13. Your opinion of this Buddhist personality quiz is:
(A) It was fun. I wish it had more questions;
(B) Totally unscientific. Tricycle is turning into a Buddhist Cosmopolitan;
(C) Seemed okay, but I wasn’t sure about my answers to some of the questions.
If most of your answers were A, you fall into the Greed/Faith category. You probably think of yourself as sensual or passionate rather than “greedy.” If most of your answers were B, you fall into the Aversive/Discerning Wisdom category. Don’t despair; it’s said that you will reach enlightenment the soonest (because of the wisdom that will come of all your suffering). If most of your answers were C, you fall into the Deluded/ Speculative category. You will doubt that this is the correct type for you and will believe you are probably something else. You can also use this quiz to determine your subtype.

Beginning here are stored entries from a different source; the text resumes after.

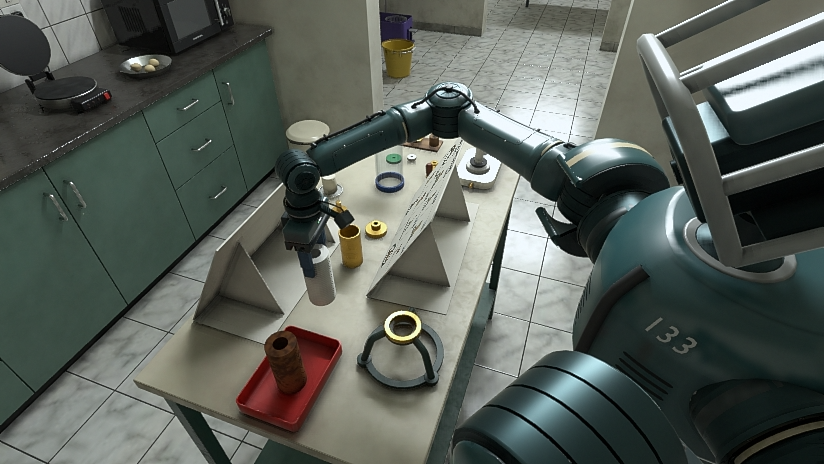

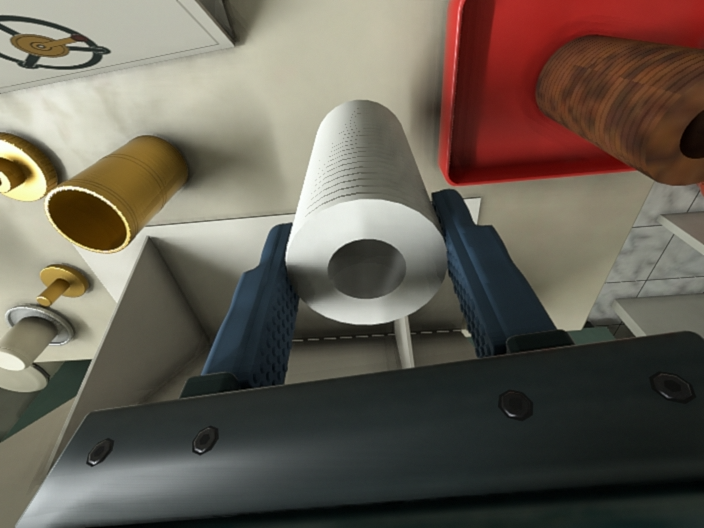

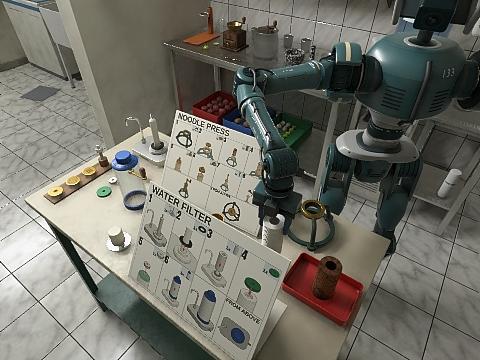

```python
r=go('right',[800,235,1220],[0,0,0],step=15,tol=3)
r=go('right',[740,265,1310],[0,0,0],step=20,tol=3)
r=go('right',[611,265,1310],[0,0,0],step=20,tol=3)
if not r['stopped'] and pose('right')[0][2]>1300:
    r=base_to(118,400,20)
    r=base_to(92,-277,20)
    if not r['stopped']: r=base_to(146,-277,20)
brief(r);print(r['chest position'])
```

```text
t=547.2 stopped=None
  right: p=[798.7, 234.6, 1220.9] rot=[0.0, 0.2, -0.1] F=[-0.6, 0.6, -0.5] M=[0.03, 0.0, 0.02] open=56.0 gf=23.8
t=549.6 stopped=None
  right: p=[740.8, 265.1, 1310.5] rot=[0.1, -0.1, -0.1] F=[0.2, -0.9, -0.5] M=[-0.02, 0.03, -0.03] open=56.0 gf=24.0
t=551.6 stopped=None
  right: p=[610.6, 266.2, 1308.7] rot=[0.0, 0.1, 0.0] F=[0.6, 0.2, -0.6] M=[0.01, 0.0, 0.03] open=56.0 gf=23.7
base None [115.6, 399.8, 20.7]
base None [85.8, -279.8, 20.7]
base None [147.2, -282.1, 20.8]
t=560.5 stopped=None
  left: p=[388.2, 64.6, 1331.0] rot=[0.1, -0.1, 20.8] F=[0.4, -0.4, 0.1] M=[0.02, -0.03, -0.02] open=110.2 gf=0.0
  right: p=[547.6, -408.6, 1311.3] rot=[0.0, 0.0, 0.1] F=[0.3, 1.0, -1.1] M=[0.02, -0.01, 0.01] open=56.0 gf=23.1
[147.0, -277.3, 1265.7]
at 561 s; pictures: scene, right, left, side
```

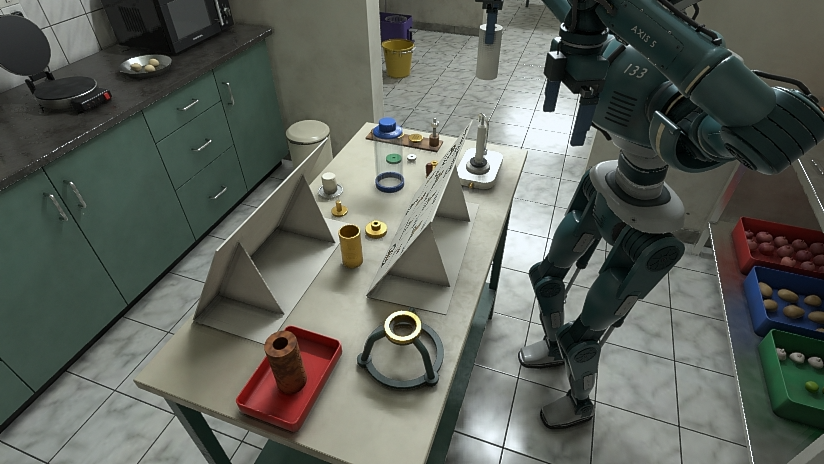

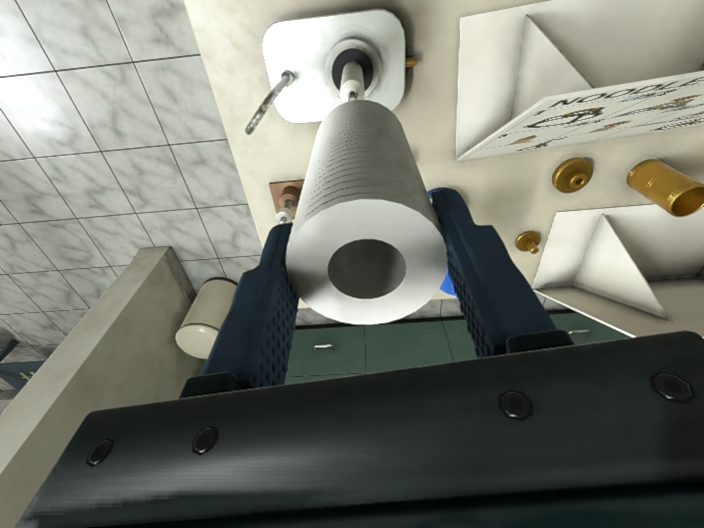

Spiritual Tasks: What’s Yours?
Each type has a spiritual task to accomplish. The spiritual task of the greedy type is to transform the desire for sense objects into a desire to know the Three Jewels: Buddha, Dharma, and Sangha. Greedy types need to balance their optimism with an awareness of suffering. Practices that can help the greedy type include: contemplation of old age, sickness, death, and impermanence, meditation on the 32 parts of the body; generosity; renunciation; noticing the ending of experiences; putting oneself in uncomfortable, unpleasant situations (in order to become disenchanted with sense pleasures); slowing down; and taking the Three Refuges.

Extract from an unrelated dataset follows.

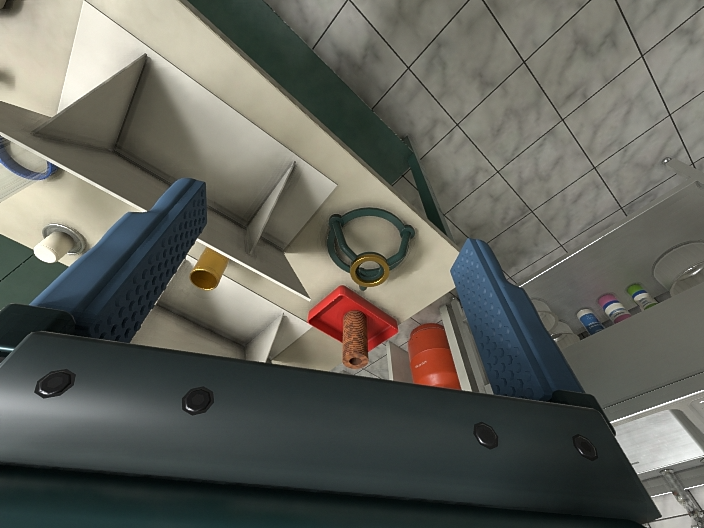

The spiritual task of the aversive type is to transform the critical mind through wisdom and insight. Aversive types need to learn to relax, question their beliefs about being “right,” and notice joy in addition to suffering. Practices for the aversive type are: lovingkindness, compassion, mindfulness of mind, humor, faith, patience, open awareness, and putting oneself in pleasant surroundings in order to soften the heart and connect with life.
The spiritual task of the deluded type is to transform spaciousness into a state of rooted equanimity. Deluded types need to learn how to reel in their minds. Practices useful for a deluded type include: noting (labeling); mindfulness of the hindrance of doubt; body awareness; somatic experiencing; qigong or yoga; precision; mindfulness of the earth element, and putting oneself in safe and pleasant surroundings to prevent dissociation.

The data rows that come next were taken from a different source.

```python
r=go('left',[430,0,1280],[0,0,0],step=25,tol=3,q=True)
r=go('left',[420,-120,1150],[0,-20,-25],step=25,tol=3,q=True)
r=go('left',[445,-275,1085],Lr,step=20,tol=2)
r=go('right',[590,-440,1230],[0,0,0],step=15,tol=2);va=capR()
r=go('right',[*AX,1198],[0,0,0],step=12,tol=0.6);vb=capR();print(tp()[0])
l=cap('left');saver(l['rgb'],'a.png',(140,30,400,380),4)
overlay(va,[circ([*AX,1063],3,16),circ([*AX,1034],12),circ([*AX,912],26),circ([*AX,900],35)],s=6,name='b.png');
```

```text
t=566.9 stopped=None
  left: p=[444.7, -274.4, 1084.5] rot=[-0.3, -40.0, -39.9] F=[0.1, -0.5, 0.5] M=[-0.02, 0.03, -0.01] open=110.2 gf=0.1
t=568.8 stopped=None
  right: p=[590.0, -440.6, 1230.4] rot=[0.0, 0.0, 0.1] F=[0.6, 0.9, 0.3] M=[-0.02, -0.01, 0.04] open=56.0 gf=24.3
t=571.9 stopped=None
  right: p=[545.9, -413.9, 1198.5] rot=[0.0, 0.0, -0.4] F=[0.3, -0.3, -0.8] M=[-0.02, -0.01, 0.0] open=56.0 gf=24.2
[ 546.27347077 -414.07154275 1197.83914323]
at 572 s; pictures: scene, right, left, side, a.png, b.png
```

Subtypes: Fitting into More than One Category
If you feel that you fit in more than one category, this may be the influence of a subtype personality. Essentially, all three types are operating in each of us, to varying degrees, in each moment. However, in most situations, you will have a temperament that tends to dominate (your primary type) and a temperament that is a strong runnerup (your subtype). Sometimes meditators will playfully compare the type-subtype system to astrological signs (“I’m Aversion with Greed rising”).
You can use the personality quiz to determine your secondary type. Go back over the questions again and see if there is a second answer, or runner-up, which also fits you, but you didn’t pick it the first time because it wasn’t quite as prevalent. Add up these answers and see which type they fall into. It’s occasionally possible to be a perfect balance of all three types, but generally you’ll find that two types will weigh more heavily in your character. A common combination is Aversion primary/Greed secondary. A real-life example of this type is a meditation student who is the chief financial officer in an international company. She is a perfectionist, gets easily irritated with her coworkers, and often feels a low level of anger. A secondary issue for her is greed. She craves nice things, such as an $800 espresso maker, and she finds herself shopping on the internet for no apparent reason.
Another common pair is Delusion primary/Aversion secondary. An example of this type is an easygoing, compassionate young man who is a bit of a loner, forgets things, and isn’t good with directions. However, his vagueness is tempered with an aversive clarity. He is an excellent copy editor who remembers the phone numbers and birthdates of all his clients,, and he is painstakingly studying classical Tibetan.